Fairley, who works at Eastern State Hospital in Medical Lake, got to know Brosnan and many of the actors during his long hours on the set.

But his most memorable moment occurred off-camera. He was driving his Ford Probe back from Kingston, Idaho, on I-90 after an evening’s shooting when a BMW raced up next to him and held steady in the left lane. The tinted window came down and there was Brosnan, puffing on his big cigar and waving.
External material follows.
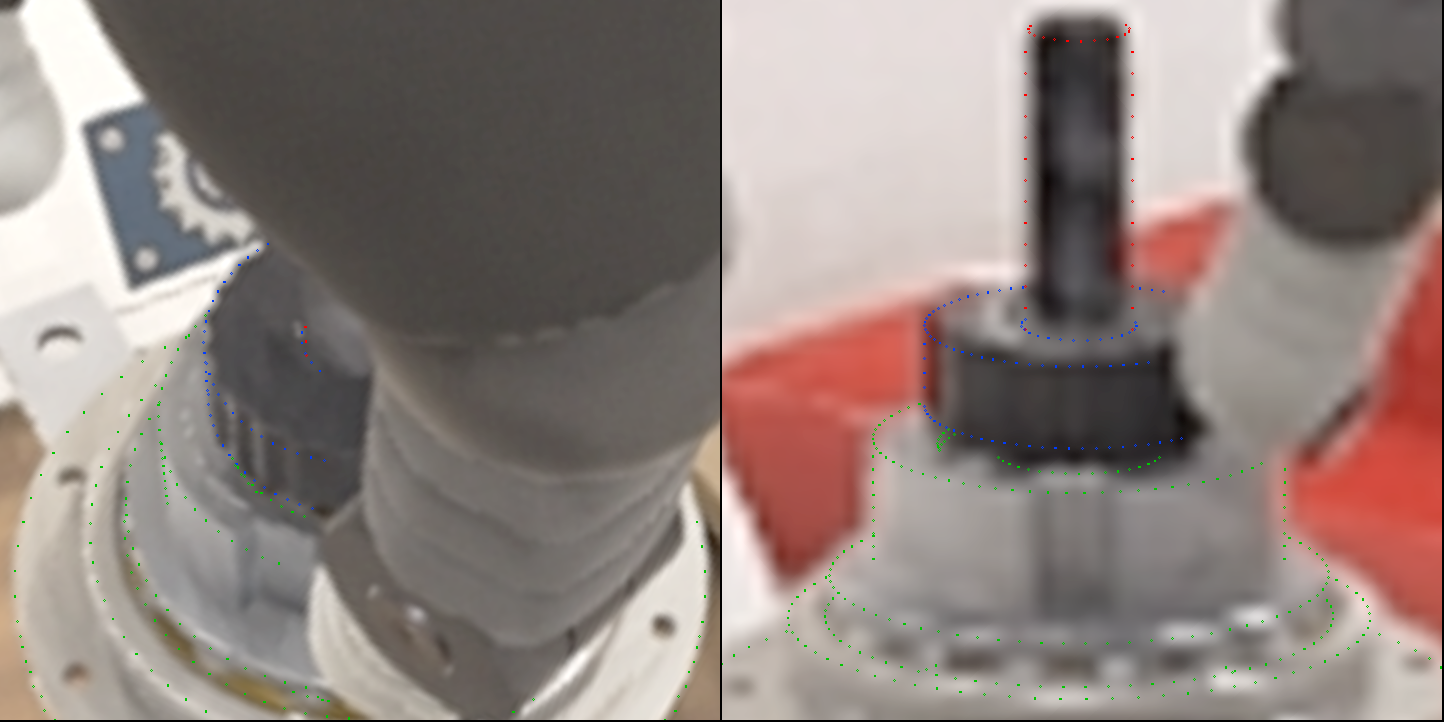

They both gunned their engines, and they reached speeds of … well, it’s best not to speculate. Fairley said Brosnan later told him it was nice to find somebody who could drive as fast as he did. This was not, by the way, one of the times that Brosnan was stopped for speeding.

How will we recognize Fairley in the backgrounds of the scenes?

“I’m one of the very few African-Americans in the film, and I have shoulder-length dreadlocks,” said Fairley.

And finally, some local people will be watching “Dante’s Peak” this week not to see themselves, but to see their neighbors, Pierce Brosnan and family.

Kelsey Fowler, 15, lives on the river in Post Falls. She and her family were out on their boat when they saw a new family out on the dock across from them.

They went over and asked them how they liked Idaho. They said it was great and soon the families became friends. It turned out to be quite an extended family: Brosnan, his son, Sean, 13, Brosnan’s girlfriend, his stepdaughter, his two teenage cousins and even, for a short time, Brosnan’s mother. They had rented the waterfront home for the summer.

Kelsey and her family ended up spending a lot of time with the Brosnan family, playing volleyball, swimming and boating. The Brosnans even took Kelsey to dinner at Beverly’s to celebrate the birthday of one of the nephews.

“I was treated like a princess,” she said.